This tells grub to install itself in the MBR of /dev/sda and to point to its loader at /boot/grub/stage2 in partition #6. Then do:

quit

This is important; grub must do cleanup to finish its work.

Now, you need to mount the openSUSE partition and, if necessary, modify the grub menu.lst file. So:


mount -t ext3 /dev/sda6 /mnt
cd /mnt/boot/grub
gedit menu.lst

Now check the boot stanza. The root line should point to (hd0,5), or whatever you used above in the grub shell. On the kernel line it should have “/boot/vmlinuz-xxxxx” (whatever the filename is) followed by “root=/dev/sda6”. The initrd line should simply be “initrd /boot/initrd”. Save that. Then reboot the system. You will have to add a stanza to menu.lst to boot Vista, thus:

title Windows Vista
rootnoverify (hd0,0)
chainloader +1

Give it a try. Be precise! Good luck.

Well I have some good news and some bad news. The good news is that grub is back and I can launch opensuse succesfully. The bad news is suse can’t mount my windows partitions anymore. This is a big problem for the fat partition since that partition has all my data. Here is some of the bootlog:

Boot logging started on /dev/tty1(/dev/console) at Fri Aug 15 01:36:39 2008

Creating device nodes with udev
Trying manual resume from /dev/sda5
Invoking userspace resume from /dev/sda5
resume: libgcrypt version: 1.4.0
Trying manual resume from /dev/sda5
Invoking in-kernel resume from /dev/sda5
Waiting for device /dev/disk/by-id/scsi-SATA_Maxtor_6V320F0_V60SJM5G-part6 to appear: ok
fsck 1.40.8 (13-Mar-2008)
[/sbin/fsck.ext3 (1) – /] fsck.ext3 -a -C0 /dev/disk/by-id/scsi-SATA_Maxtor_6V320F0_V60SJM5G-part6
/dev/disk/by-id/scsi-SATA_Maxtor_6V320F0_V60SJM5G-part6: clean, 202915/1313280 files, 1465178/5242880 blocks
fsck succeeded.

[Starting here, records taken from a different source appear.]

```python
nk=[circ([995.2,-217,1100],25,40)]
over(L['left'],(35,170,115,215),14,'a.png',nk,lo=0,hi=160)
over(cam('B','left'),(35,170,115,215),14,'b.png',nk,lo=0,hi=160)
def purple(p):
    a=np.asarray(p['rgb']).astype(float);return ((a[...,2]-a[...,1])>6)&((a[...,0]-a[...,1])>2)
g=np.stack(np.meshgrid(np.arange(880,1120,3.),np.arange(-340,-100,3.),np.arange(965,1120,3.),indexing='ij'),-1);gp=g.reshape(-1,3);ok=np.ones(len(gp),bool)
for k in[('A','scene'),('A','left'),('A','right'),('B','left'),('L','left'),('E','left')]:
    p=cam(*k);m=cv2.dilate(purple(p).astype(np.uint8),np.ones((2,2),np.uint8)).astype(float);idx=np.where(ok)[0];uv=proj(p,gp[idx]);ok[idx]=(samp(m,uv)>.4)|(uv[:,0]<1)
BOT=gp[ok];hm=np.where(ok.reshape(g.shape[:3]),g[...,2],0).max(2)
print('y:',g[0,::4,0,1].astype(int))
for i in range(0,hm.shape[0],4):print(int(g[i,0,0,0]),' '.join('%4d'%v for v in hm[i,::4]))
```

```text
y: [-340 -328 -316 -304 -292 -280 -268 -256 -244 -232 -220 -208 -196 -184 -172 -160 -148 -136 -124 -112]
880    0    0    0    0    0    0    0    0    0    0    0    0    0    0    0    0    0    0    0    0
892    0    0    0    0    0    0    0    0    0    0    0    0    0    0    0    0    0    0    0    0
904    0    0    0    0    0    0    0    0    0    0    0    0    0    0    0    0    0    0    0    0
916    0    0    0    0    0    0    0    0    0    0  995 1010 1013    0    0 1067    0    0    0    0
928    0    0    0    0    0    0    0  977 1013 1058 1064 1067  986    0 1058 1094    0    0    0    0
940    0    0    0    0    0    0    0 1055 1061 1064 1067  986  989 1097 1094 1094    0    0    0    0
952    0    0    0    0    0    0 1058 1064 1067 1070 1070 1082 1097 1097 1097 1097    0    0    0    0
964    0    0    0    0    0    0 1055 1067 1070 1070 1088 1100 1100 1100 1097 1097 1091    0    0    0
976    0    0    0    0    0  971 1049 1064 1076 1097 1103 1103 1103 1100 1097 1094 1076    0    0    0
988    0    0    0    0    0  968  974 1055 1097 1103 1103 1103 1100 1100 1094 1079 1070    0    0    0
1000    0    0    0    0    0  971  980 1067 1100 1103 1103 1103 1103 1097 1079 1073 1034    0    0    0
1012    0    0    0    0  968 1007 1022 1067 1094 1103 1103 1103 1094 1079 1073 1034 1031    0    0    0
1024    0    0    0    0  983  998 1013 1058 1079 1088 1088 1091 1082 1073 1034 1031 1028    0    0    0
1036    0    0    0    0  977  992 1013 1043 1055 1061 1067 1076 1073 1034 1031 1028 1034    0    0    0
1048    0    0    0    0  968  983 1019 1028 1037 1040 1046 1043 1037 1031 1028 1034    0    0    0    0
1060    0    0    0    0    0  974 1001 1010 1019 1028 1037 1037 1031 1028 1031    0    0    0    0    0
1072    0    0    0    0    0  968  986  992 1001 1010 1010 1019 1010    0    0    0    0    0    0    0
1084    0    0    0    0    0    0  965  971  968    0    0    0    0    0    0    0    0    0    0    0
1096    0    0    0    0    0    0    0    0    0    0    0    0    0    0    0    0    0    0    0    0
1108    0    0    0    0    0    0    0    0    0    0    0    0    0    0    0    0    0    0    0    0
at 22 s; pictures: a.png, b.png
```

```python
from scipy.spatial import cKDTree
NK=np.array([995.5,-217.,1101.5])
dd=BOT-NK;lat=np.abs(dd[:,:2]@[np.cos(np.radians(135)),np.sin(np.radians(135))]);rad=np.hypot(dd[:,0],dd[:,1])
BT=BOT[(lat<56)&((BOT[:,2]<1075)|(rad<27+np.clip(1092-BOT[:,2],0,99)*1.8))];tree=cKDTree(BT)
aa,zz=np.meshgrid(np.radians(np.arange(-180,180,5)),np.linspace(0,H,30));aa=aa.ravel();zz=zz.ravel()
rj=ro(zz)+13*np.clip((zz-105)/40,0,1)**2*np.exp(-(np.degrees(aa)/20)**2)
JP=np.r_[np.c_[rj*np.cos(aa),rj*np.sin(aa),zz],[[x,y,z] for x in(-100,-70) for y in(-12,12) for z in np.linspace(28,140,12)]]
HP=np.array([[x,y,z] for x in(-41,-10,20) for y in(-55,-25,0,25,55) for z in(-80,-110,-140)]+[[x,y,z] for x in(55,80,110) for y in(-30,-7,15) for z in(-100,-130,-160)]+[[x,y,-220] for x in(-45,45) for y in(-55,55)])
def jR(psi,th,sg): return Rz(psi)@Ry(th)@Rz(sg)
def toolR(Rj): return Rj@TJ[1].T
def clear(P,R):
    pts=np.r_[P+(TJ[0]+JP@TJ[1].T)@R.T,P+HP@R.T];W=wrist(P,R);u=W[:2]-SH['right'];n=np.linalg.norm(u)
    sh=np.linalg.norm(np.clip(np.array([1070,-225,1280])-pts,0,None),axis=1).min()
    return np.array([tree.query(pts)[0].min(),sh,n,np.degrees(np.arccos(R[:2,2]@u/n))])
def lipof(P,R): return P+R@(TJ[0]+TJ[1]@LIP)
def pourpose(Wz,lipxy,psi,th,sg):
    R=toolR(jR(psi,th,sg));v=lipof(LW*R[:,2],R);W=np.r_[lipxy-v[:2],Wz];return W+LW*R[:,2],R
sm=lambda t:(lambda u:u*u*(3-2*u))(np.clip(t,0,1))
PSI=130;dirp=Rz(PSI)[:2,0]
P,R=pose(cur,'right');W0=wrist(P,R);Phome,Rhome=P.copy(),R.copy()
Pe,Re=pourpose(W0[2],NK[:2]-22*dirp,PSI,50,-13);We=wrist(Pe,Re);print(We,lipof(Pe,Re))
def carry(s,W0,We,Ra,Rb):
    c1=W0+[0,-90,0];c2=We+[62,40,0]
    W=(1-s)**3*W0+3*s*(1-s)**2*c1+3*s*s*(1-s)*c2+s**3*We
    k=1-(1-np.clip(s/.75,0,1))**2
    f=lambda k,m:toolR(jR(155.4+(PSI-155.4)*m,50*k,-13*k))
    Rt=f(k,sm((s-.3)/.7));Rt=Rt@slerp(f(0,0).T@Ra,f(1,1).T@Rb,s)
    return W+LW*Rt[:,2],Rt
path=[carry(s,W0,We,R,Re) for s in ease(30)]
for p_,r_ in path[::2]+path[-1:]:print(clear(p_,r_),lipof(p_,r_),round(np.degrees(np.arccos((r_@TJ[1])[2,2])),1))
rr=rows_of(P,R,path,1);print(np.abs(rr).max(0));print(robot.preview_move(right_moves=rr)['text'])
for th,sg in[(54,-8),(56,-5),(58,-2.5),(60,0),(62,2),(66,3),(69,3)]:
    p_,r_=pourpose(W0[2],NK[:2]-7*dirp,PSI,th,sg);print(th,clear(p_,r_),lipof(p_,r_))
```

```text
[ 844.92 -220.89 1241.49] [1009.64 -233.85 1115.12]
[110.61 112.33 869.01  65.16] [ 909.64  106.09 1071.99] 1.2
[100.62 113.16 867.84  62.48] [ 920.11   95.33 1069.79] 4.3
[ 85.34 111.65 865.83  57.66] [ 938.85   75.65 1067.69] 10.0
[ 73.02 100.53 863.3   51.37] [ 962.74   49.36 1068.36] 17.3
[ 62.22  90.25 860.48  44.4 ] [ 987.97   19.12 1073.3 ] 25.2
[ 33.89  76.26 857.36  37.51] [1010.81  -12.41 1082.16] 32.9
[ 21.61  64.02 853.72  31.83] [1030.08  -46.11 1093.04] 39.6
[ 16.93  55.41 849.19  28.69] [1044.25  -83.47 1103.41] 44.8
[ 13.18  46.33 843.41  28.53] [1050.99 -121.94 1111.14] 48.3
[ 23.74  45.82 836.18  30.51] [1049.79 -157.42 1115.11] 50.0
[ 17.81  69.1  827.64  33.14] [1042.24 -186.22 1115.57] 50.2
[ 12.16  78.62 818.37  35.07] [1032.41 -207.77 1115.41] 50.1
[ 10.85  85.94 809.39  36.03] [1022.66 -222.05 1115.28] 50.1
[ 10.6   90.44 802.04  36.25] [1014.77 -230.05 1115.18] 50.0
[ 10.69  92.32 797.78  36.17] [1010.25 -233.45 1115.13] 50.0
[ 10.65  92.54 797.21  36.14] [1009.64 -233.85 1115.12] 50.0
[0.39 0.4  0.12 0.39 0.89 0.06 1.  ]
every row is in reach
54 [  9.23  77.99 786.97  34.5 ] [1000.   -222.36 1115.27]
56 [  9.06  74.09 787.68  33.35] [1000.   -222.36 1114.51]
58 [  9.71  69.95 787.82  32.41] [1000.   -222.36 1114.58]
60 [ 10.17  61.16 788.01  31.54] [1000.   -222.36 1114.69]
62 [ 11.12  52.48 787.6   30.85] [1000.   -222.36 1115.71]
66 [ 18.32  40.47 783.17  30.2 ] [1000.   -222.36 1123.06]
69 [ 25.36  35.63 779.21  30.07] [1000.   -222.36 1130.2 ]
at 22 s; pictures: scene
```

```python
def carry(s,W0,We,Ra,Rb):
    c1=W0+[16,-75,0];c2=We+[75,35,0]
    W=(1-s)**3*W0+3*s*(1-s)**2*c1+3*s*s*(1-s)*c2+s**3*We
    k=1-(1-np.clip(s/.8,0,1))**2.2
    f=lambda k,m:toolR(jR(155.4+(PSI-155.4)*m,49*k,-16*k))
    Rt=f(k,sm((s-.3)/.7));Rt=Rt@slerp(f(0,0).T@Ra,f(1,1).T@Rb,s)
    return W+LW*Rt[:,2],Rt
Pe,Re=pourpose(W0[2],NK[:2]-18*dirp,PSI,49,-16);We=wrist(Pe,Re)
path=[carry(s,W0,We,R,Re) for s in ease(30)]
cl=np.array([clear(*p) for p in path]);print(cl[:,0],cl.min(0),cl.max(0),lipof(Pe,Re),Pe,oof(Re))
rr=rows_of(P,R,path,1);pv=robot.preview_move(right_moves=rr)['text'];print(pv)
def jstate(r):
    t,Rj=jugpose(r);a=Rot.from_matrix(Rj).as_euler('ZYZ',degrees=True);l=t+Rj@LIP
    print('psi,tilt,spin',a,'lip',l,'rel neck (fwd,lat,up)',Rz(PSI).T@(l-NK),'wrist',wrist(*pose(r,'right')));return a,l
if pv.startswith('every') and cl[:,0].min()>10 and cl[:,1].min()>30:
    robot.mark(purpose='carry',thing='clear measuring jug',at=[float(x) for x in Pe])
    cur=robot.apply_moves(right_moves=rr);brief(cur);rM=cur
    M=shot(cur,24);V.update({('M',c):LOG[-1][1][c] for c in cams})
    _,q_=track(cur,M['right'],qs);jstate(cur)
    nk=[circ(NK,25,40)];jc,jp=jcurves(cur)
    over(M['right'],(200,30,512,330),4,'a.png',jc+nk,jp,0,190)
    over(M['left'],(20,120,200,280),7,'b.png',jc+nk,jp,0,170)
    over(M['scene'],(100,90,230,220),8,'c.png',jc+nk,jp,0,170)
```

Mounting root device read-write.
Mounting root /dev/disk/by-id/scsi-SATA_Maxtor_6V320F0_V60SJM5G-part6

Boot logging started on /dev/tty1(/dev/console (deleted)) at Fri Aug 15 03:36:44 2008

done
Starting udevd: done
Loading required kernel modules
doneActivating swap-devices in /etc/fstab…
donemount: according to mtab, /dev/sda6 is already mounted on /

Setting up the hardware clockdone
Activating device mapper…
done
Waiting for /dev/disk/by-id/scsi-SATA_Maxtor_6V320F0_V60SJM5G-part4 . no more events
Checking file systems…
fsck 1.40.8 (13-Mar-2008)
/dev/disk/by-id/scsi-SATA_Maxtor_6V320F0_V60SJM5G-part7: clean, 57914/2736128 files, 2883821/10934232 blocks
donedone
Mounting local file systems…
proc on /proc type proc (rw)
sysfs on /sys type sysfs (rw)
debugfs on /sys/kernel/debug type debugfs (rw)
udev on /dev type tmpfs (rw)
devpts on /dev/pts type devpts (rw,mode=0620,gid=5)
/dev/sda7 on /home type ext3 (rw,acl,user_xattr)
$LogFile indicates unclean shutdown (0, 0)
Failed to mount ‘/dev/sda1’: operation not supported
Mount is denied because NTFS is marked to be in use. Choose one action:

Choice 1: If you have Windows then disconnect the external devices by
clicking on the ‘Safely Remove Hardware’ icon in the Windows
taskbar then shutdown Windows cleanly.

Choice 2: If you don’t have Windows then you can use the ‘force’ option for
your own responsibility. For example type on the command line:

        mount -t ntfs-3g /dev/sda1 /windows/C -o force

Or add the option to the relevant row in the /etc/fstab file:

        /dev/sda1 /windows/C ntfs-3g force 0 0

NTFS signature is missing.
Failed to mount ‘/dev/sda2’: invalid argument
The device ‘/dev/sda2’ doesn’t have a valid NTFS.
Maybe you selected the wrong device? Or the whole disk instead of a
partition (e.g. /dev/hda, not /dev/hda1)? Or the other way around?
mount: special device /dev/disk/by-id/scsi-SATA_Maxtor_6V320F0_V60SJM5G-part4 does not exist

In your first post you indicated you installed Vista after you installed openSUSE, yes? But I notice Vista is on the 1st partition and your vfat is on the 2nd. Did you create these partitions in advance? If so, with what? Or with Vista? What I’m getting at is that Vista partitions differently than any other prev version of Windows (isn’t that a neat little secret, though?), and that has caused problems.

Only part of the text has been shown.